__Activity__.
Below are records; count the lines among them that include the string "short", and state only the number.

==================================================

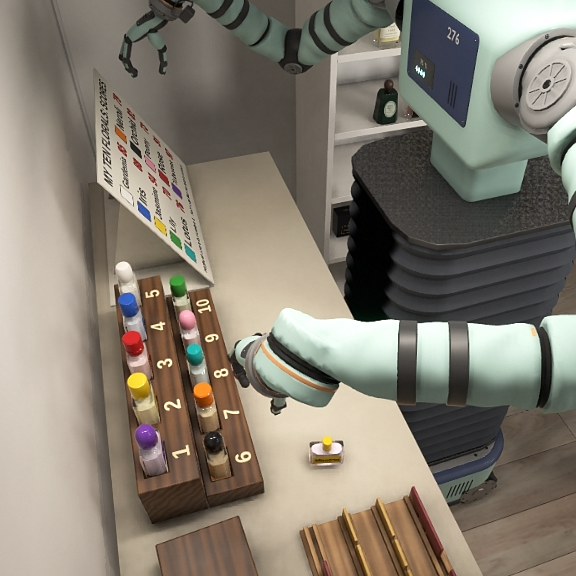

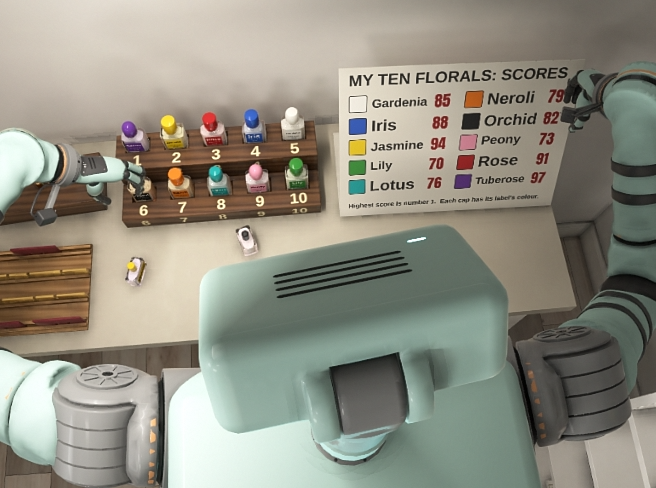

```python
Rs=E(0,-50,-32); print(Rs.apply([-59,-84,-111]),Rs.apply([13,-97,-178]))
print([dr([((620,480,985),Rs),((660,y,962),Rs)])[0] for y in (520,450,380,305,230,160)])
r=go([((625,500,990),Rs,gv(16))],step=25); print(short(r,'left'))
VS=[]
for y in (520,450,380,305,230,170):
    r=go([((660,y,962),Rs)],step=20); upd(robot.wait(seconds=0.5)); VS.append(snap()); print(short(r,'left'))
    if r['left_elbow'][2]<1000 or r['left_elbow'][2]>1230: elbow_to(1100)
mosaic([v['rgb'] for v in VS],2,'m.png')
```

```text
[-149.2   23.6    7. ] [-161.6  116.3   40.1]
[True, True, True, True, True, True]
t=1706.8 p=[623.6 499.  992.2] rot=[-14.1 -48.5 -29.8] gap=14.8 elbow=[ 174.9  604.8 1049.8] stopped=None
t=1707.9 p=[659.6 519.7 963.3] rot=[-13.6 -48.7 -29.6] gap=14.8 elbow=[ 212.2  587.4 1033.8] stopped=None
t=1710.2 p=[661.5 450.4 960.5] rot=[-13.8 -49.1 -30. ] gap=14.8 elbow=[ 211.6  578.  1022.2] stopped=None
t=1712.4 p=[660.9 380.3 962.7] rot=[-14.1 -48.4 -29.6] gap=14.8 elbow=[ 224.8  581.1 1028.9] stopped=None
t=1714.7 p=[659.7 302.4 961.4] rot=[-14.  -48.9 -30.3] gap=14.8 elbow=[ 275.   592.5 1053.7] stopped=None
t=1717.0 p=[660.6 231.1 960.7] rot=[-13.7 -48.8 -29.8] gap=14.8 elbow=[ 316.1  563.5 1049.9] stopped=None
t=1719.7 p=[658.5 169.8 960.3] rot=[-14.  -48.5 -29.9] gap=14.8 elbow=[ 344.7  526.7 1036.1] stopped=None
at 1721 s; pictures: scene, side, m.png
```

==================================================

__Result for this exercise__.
2